The dynamization-process, we are told in the Organon of Medicine, (Organon, p. 331, note.) may carried up to 60, 150, 300, and higher, without impairing the strength of the medicine much; in such high potencies the medicine seems to act more rapidly and penetratingly, but at the same time the action appears to last a shorter time.

From this sketch of Hahnemann’s doctrines respecting the dynamization of medicines, it will be apparent to you that his views were constantly undergoing alteration, and this last period of the theory is replete with contradictions.

Whilst in the earlier periods of the growth of his system he merely tells us to shake the bottle, to shake it strongly-to shake it for a minute or longer-he afterwards tells us that much shaking increases the power of the medicine to a dangerous extent, and therefore only two shakes must be used for each dilution. Latterly, however, he again loses his dread of shaking, and after once more appointing ten shakes for each dilution as the standard, he becomes more liberal allows twenty, fifty, or more shakes, and half a dozen shakes to the bottle before each dose of the medicinal solution.

Again, whereas in one place he says that the shaking is the only agent in the dynamization, and a strong medicinal solution, if shaken long enough, will become like the 30th potency, in another he alleges that dilution, is essential to the dynamizing effect of succussion, and that all the rubbing or shaking in the world will not dynamize an undiluted substance.

The dynamization-theory involves another contradiction. Hahnemann says, for instance, that the weakest possible dose is sufficient to overcome the disease, and the dose can scarcely be made weak enough to avoid aggravation. At the same time he directs us to dynamize our medicines up to the 30th degree of potency, whilst he tells us that by the processes used in this operation the power of the medicine is not diminished but increased; and we even find that a number of succussions, which at one time he told us would make the remedy endanger the life of a patient by increasing the potency of the drug, is latterly advised by him to be employed for the preparation of all medicines.

Having thus given you a brief resume of Hahnemann’s deeds and thoughts on the subject of the subject of the dynamization of medicines, I shall now proceed to lay before you the substance of the principal lucubrations on this subject that have been indulged in by Hahnemann’s followers.

You will not have failed remark in my previous lectures that every idea and suggestive hint thrown out by Hahnemann, and still more everything bearing the semblance of a new hypothesis, has been greedily caught up by some of his disciples and worked out to that frequently desiderated termination of a mathematical problem, the reductio ad absurdum. As it was with the other theories I have spoken of to you before, so it is with this one of the dynamization of medicines.

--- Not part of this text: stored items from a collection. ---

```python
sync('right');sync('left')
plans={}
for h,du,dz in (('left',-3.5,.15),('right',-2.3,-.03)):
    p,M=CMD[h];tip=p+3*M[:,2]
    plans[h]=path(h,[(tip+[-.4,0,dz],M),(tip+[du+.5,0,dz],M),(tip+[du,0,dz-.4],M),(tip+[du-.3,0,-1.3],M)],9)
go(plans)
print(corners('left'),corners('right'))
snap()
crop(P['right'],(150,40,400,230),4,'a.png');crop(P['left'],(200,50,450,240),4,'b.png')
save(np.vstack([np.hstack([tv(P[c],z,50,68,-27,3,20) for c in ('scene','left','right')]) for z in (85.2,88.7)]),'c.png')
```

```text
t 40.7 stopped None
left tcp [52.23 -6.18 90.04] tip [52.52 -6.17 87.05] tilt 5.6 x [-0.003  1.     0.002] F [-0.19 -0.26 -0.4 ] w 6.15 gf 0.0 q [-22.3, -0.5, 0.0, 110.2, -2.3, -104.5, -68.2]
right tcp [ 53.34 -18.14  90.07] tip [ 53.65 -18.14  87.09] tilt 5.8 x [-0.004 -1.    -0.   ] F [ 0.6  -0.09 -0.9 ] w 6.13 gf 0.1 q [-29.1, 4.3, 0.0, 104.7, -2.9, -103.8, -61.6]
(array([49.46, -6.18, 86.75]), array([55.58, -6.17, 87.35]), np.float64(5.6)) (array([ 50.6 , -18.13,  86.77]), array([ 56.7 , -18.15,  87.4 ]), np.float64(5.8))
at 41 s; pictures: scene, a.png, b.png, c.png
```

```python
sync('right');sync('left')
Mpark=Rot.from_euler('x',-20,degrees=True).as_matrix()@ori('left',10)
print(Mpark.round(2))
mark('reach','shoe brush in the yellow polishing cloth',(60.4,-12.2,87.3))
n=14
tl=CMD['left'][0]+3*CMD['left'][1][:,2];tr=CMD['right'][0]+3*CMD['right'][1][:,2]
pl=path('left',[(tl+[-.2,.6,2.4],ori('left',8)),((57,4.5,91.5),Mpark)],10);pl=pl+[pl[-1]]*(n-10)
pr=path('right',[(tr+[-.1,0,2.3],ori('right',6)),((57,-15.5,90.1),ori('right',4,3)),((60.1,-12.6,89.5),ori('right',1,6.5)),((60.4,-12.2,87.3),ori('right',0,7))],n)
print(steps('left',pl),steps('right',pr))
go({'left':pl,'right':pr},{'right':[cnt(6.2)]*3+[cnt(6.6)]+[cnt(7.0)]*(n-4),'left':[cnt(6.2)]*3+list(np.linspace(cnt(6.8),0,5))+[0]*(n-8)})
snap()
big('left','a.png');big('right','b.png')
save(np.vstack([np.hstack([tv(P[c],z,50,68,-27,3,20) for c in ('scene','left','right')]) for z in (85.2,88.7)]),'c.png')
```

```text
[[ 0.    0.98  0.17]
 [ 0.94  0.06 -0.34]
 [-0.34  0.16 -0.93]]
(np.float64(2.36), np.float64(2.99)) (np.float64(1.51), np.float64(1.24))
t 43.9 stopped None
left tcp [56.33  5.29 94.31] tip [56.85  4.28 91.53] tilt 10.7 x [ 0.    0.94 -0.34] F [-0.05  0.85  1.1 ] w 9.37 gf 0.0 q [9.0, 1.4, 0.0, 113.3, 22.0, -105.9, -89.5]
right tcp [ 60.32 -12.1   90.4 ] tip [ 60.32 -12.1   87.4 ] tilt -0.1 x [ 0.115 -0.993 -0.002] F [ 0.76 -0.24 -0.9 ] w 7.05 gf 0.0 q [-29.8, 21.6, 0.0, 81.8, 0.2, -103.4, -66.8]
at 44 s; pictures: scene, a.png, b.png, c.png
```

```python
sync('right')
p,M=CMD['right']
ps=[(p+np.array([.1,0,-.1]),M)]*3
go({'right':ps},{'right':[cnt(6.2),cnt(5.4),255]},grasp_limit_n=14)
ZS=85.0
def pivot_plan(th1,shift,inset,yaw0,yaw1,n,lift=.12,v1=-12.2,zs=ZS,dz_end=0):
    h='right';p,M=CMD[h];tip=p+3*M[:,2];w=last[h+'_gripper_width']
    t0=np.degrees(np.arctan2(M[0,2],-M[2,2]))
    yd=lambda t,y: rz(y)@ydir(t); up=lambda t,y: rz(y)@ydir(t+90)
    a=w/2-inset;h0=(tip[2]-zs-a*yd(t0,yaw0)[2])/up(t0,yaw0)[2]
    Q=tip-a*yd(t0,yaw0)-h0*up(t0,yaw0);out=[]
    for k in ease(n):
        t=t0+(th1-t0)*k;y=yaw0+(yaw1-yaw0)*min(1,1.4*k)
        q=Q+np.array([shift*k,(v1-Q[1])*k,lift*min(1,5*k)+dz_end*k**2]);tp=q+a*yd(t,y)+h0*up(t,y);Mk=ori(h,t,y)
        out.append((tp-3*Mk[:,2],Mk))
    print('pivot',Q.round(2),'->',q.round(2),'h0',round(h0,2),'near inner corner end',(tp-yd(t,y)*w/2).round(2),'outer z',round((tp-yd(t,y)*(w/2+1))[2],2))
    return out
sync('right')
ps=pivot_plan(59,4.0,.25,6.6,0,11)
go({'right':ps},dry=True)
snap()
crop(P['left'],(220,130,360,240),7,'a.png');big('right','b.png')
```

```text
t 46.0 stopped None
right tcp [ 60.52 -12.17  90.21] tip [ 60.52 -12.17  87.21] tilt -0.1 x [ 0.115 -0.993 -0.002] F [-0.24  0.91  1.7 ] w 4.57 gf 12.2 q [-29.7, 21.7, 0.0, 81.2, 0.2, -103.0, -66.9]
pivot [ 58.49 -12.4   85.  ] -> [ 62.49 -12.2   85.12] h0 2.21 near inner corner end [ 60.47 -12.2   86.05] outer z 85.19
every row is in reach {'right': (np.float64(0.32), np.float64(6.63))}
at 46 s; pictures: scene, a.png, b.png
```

You will recollect that Hahnemann speaks of the effect produced by the processes of succussion and trituration as a dematerialization of the medicines, a transmutation of the material medicinal substance into immaterial medicinal spirit. This is an idea Hahnemann is very fond of reiterating, though of course it is not difficult to show from his own writings refutation and implied of any such transmutation; for Hahnemann, as I have frequently shown you, always argues on both sides of the question, and seems to take a pleasure in refuting his own views. Thus he observes-I quote from the last edition of the Organon (Organon, p. 324, note.) “A substance divided into ever so many parts must contain in its smallest conceivable parts still some of this substance, and the smallest conceivable part does not cease to be some of this substance.”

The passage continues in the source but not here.